Apesar deste aparente fecho de fronteiras à China, os EUA terão forçosamente de se abrir mais a outras economias, pois a produção nacional americana não compensará com a rapidez e custo desejados o que antes era comprado à China, tanto mais que, pensemos na Apple, as cadeias de produção transnacionais não são, num contexto deprodutos de tecnologia de ponta produzidos em just in time, instantaneamente ajustáveis. A manutenção do actual nível da procura americana irá obrigar a outras aberturas,depois deste anunciado fecho. Não há, nem sequer é desejável, para os próprios, um America First. Já dizia, há vários séculos atrás, um dos economistas clássicos, David Ricardo (judeu de raízes portuguesas), sobre o comércio internacional, que as vantagens comparativas de cada país eram mutuamente benéficas, pois cada um produz aquilo em que é mais eficiente assegurando aos consumidores preços mais baixos, relativamente ao preço em economia fechada.

No meio deste voluntarismo comercial, temos uma relação cada vez mais tensa, no seguimento do caso Skripal, com a Rússia. Entre desconfianças de possíveis ingerências eleitorais russas em democracias ocidentais, temos o fantasma da Guerra Fria bem presente. Um dos problemas para o mundo actual são os protagonistas. Putin é bem mais experiente e perspicaz do que Trump. E esta diferença sente-se e prejudica o mundo, pois Putin nunca escondeu o objectivo de trazer, a qualquer preço, a Rússia de volta ao patamar de potência incontornável no xadrez político mundial, pondo em causa o equilíbrio do sistema internacional tal como o conhecemos.

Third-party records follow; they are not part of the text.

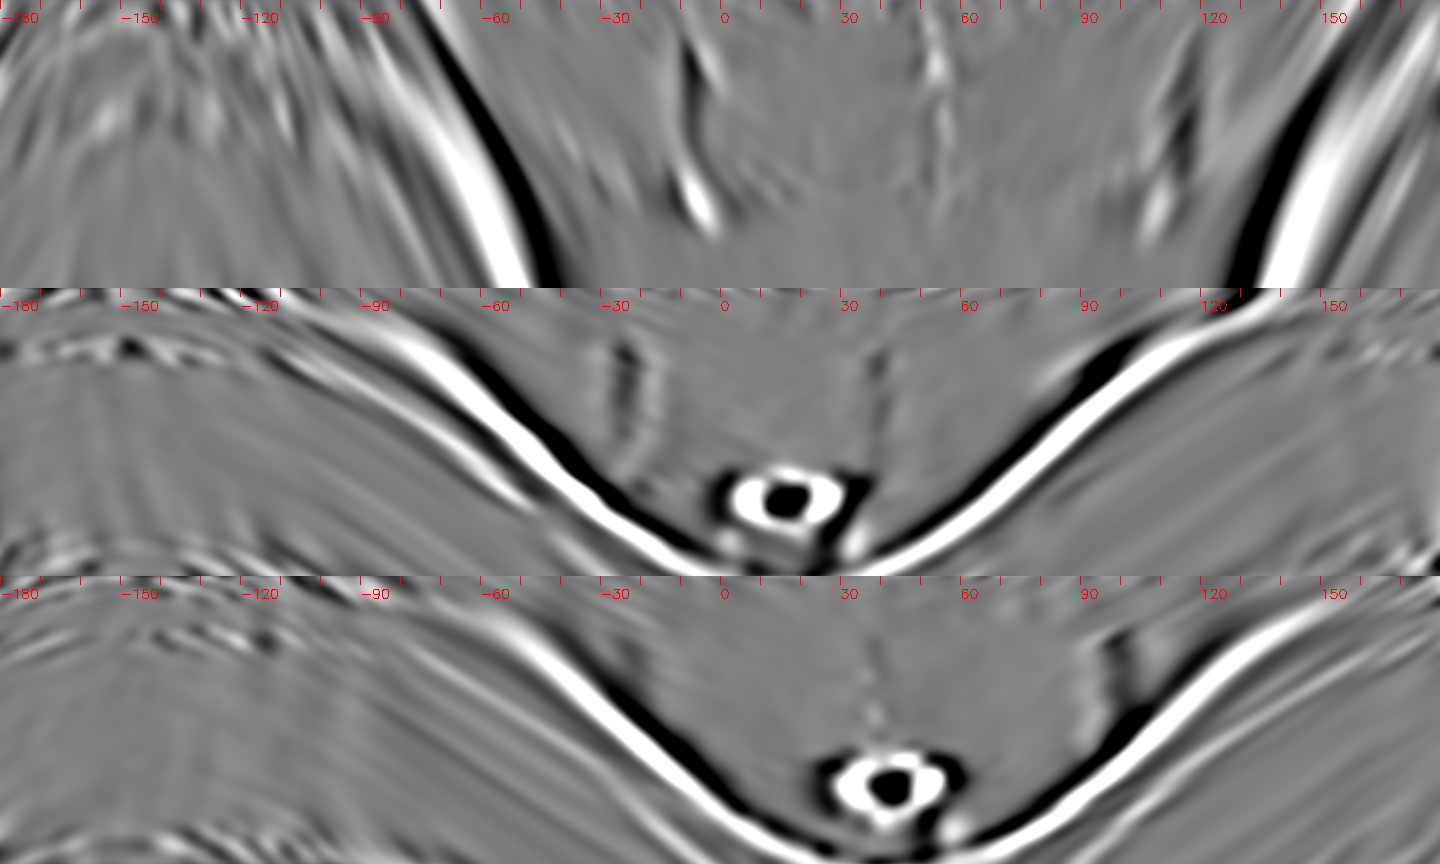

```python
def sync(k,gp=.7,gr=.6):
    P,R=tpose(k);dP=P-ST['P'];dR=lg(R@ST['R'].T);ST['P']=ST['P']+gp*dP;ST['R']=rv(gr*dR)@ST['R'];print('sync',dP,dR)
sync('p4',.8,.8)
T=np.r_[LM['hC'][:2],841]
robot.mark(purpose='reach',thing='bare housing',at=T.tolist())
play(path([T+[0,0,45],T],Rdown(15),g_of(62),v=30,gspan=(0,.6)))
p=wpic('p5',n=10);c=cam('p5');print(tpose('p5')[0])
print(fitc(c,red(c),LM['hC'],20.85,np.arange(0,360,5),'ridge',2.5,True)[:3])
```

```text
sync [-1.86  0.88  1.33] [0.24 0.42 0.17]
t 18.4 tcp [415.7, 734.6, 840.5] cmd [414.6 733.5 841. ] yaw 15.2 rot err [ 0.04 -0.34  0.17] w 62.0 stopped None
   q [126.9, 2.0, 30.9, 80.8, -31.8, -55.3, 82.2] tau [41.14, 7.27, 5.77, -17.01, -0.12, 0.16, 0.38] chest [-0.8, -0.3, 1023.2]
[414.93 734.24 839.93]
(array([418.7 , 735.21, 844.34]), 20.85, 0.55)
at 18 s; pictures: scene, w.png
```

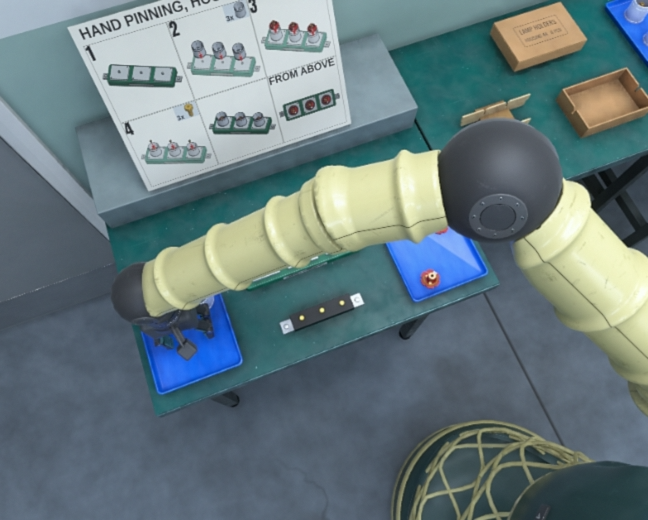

Quando deveríamos estar a fazer um esforço internacional para regular os excessos da globalização. Quando deveríamos estar a aprofundar as relações internacionais assentes no multilateralismo, a incluir e a criar boas formas de relacionamento, estamos a abrir conflitos estéreis e desfasados. Claro que, no meio desta situação geopolítica internacional instável, a Europa pouco risca. A Europa, que tem uma forma de organização interestadual diferente de qualquer outra, em que vários Estados soberanos delegam parte dos seus poderes soberanos, numa organização supranacional, não se afirma, ou não estivéssemos a falar de um actor político desprovido de poder duro, e diz que se deveria replicar a União Europeia, construindo uma União Mundial. E não faria sentido, antes de cairmos na utopia, aprofundarmos as regras de boa convivência internacional, bem como definirmos e reforçarmos os entendimentos mínimos entre todos os Estados? Até numa óptica de diminuir a pobreza mundial e criar uma economia global mais inclusiva?

Quem conseguir olhar de frente para o longo prazo, sem pensar somente nos interesses próprios a curto prazo, daria um forte contributo a este planeta. Da economia, às alterações climáticas. Da livre circulação de pessoas, bens e serviços, ao respeito pelos Direitos Humanos. Faz falta uma Governança Mundial, ademais quando a ONU é posta de lado, por aqueles que querem regressar ao jogo bilateral das grandes potências.